I turned around and snapped this photo before I walked away. I figured I could always return here whenever I want with the pic.
Fish and Chips and Chicken Tikka Masala…I’m pretty certain that covered it for me in the UK, and of course tea and biscuits or some sort. We had tea everyday, which was pretty cool to take time out and relax, and drink tea.
We were drinking the tea one day and suddenly a fist fight broke out in front of the store. Yeah, two well dressed men starting throwing hands at each other.
“You think it was the tea?” I asked my daughter.
“I think it’s possibly what they may have put in the tea, Dad,” she said.
Down on the ground they went.
“That big guy is slow with the fists,” I said.
“He’s leaving his left open, oh, there is was, that had to hurt,” I continued.
“You wanna play you’re gonna pay,” I said ‘Look at that tear on his knee. Ouch,’ I grinned. ‘Do we have to pay extra for this?’ I said.
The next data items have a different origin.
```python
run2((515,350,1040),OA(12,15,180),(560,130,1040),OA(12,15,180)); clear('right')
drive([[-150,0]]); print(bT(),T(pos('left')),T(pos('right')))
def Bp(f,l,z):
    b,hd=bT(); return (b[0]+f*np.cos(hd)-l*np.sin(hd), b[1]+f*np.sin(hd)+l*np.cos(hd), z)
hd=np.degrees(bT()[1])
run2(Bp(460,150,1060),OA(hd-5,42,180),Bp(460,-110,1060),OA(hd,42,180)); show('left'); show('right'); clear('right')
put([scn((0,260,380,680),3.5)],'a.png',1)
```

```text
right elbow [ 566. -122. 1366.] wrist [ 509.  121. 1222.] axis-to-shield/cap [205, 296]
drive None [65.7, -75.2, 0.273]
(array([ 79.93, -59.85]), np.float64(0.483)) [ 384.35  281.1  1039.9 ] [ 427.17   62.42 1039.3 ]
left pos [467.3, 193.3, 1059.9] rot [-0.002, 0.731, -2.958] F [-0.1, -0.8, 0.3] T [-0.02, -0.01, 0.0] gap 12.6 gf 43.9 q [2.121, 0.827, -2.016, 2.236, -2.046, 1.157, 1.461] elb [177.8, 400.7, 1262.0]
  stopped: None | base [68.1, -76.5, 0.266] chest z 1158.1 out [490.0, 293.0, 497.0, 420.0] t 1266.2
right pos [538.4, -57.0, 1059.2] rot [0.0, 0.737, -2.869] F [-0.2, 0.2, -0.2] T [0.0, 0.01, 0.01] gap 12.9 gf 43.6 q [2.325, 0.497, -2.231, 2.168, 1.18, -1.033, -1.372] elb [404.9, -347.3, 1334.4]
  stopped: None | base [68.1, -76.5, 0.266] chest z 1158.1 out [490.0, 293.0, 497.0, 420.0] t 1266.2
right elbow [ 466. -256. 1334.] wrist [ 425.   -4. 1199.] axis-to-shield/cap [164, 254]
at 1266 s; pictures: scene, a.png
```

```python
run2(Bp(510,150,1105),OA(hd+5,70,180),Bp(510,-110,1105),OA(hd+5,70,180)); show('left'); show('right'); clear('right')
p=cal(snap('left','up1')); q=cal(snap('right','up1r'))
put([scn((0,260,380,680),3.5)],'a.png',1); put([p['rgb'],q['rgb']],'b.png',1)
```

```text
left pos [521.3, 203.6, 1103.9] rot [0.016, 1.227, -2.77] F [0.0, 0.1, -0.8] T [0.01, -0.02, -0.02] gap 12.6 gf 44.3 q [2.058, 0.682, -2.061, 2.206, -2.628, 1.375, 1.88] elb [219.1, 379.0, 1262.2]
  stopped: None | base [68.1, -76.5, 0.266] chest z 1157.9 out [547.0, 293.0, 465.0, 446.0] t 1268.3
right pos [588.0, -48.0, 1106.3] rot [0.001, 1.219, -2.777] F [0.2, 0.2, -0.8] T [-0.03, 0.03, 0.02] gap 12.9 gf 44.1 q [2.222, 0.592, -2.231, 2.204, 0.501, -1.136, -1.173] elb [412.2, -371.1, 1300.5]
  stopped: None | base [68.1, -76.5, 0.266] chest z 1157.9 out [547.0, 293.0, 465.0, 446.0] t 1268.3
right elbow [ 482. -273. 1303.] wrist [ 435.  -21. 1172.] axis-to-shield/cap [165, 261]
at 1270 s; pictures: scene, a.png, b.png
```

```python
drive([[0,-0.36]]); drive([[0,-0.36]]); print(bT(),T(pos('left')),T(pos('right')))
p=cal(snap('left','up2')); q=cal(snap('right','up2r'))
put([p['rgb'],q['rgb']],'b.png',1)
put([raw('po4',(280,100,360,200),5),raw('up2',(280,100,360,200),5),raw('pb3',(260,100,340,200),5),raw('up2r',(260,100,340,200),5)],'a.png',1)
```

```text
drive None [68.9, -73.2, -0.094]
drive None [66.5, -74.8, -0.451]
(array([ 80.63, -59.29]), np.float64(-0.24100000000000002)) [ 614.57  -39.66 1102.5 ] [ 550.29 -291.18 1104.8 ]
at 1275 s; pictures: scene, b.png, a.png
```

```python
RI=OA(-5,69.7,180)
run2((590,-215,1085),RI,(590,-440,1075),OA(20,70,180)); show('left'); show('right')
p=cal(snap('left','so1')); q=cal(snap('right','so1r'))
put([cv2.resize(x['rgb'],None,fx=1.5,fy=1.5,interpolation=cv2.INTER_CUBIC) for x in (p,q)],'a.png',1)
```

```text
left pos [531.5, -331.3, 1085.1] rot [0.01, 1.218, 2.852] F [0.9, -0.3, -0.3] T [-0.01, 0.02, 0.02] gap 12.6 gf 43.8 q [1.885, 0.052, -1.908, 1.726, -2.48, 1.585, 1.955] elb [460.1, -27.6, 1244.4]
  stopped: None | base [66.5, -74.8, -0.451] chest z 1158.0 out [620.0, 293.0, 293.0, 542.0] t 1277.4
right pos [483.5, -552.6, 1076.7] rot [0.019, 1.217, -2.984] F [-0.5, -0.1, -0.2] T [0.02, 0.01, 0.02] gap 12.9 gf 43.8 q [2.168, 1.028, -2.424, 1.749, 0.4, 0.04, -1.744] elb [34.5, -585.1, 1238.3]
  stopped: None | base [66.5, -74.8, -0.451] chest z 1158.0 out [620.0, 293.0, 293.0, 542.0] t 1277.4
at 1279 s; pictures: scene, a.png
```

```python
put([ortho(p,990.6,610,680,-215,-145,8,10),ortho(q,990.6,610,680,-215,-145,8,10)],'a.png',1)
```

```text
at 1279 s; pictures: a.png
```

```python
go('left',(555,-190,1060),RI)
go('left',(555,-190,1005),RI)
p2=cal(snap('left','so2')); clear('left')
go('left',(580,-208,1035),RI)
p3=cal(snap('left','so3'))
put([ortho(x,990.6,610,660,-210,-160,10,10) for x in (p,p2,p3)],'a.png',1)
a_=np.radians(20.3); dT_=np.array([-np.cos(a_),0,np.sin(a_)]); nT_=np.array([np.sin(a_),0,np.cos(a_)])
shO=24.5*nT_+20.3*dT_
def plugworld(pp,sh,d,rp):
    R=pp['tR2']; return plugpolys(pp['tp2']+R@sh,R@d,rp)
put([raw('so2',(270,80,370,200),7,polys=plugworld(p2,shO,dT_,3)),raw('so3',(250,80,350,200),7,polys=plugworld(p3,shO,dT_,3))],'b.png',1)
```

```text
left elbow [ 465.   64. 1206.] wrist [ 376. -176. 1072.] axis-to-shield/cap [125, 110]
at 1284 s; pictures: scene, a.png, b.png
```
My daughter shaking her head at me.
In no time they were on their feet, hugging each other, sloppy drunk I guessed, they’d pay for it the next morning with the pains they’d both feel, I was certain.
The mulching is finished. Ten guys tossing mulch and that will happen quickly. You can smell it all the way up here on the seventh floor. The trees are beginning to bud. They say this is the year of the cicada’s hatching after seventeen years?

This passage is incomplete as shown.